Fiduciaries under the federal law known as ERISA must follow strict rules of conduct and avoid conflicts of interest. That means they can’t provide advice that affects their compensation, unless they meet certain conditions to ensure investors are protected. This includes putting policies in place to mitigate those conflicts. Investment professionals must also be upfront with customers about their roles as fiduciaries — if they have conflicts, and many do, they must now acknowledge their fiduciary status in writing.

That should go a long way in helping retirees who land in their offices, said Joe Peiffer, a founding partner of Peiffer Wolf Carr Kane Conway & Wise, a law firm in New Orleans. He said he has represented thousands of investors who have received poor advice, including from insurance salespeople who call themselves financial advisers when selling indexed annuity products and universal life policies — often with “disastrous” results.

“They’re exactly the kind of case that the new D.O.L. rule is trying to address,” he said, referring to the Department of Labor. “Because, currently, when we sue these ‘advisers,’ their response is that they are nothing more than insurance salesman that do not have a fiduciary duty.”

No financial adviser is entirely conflict-free, but the ecosystem in which your adviser works matters — and will influence what type of conflicts are embedded in the way they do business. Some brokers, for example, may be paid more to sell one product over another product. Or, the firm itself might have complex revenue sharing agreements, which is when a mutual fund company makes payments to a brokerage firm — and some funds may pay a firm fatter fees than others.

Under the new rule, any financial professional making recommendations must have “policies and procedures to manage conflicts of interest and ensure providers follow these guidelines,” department officials said.

The simplest way to buy advice is to hire a “fee-only” independent certified financial planner who is a registered investment adviser, which means they are required to act as fiduciaries when providing investment advice about securities (stocks, mutual funds and the like). As part of that fiduciary duty, they must eliminate conflicts or disclose them.

“Your odds of conflicts go up, the longer their disclosures are,” said Benjamin Edwards, a professor at the William S. Boyd School of Law at the University of Las Vegas.

There are several, but the most important: Are you a fiduciary who promises to put my interests ahead of yours 100 percent of the time with 100 percent of my money? How do you get paid — and will you get paid more for recommending one investment over another? What’s your investment philosophy — does it involve mostly low cost index-based investments?

Oh, and by the way, will you sign this fiduciary pledge? If they refuse, find a new adviser who will.

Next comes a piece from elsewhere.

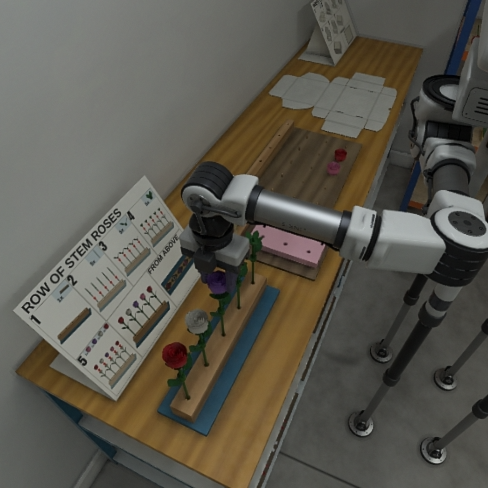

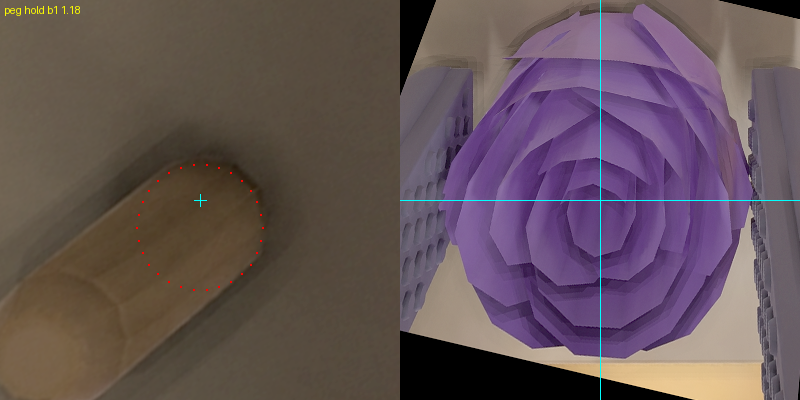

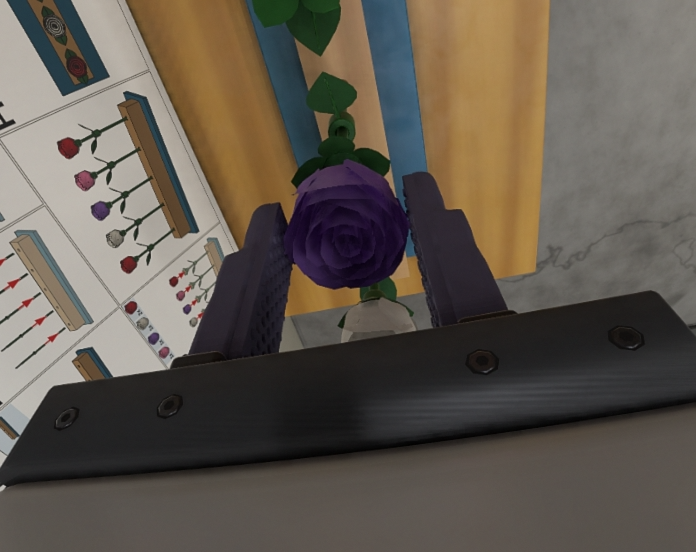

There are more places now than there have been in the past: XY Planning Network, Garrett Planning Network and the National Association of Personal Financial Advisors (NAPFA) are all trade groups whose members accept only fee-based compensation, which minimizes their conflicts of interest. They also allow you to search for professionals based on their expertise (retirement planning, for example, or stock option exercise strategies), “You don’t want the adviser to be learning about how to help you on the fly,” said Alan Moore, a financial planner and co-founder of XY Planning Network.

There are also newer entrants, including Domain Money and Facet, which connect people to independent financial planners who get paid flat fees.

Roboadvisers, or companies that lean heavily on technology to manage your investments but also often have human financial advisers, may be a solid option for people who are just starting out — or who have an investment plan they want to put into place and let run on autopilot.

One of the most valuable services an adviser can provide is saving us from ourselves, in the darkest market moments, when an individual may be most likely to give into emotion and sell investments (or buy) at the worst possible time. Just make sure the adviser is a fiduciary.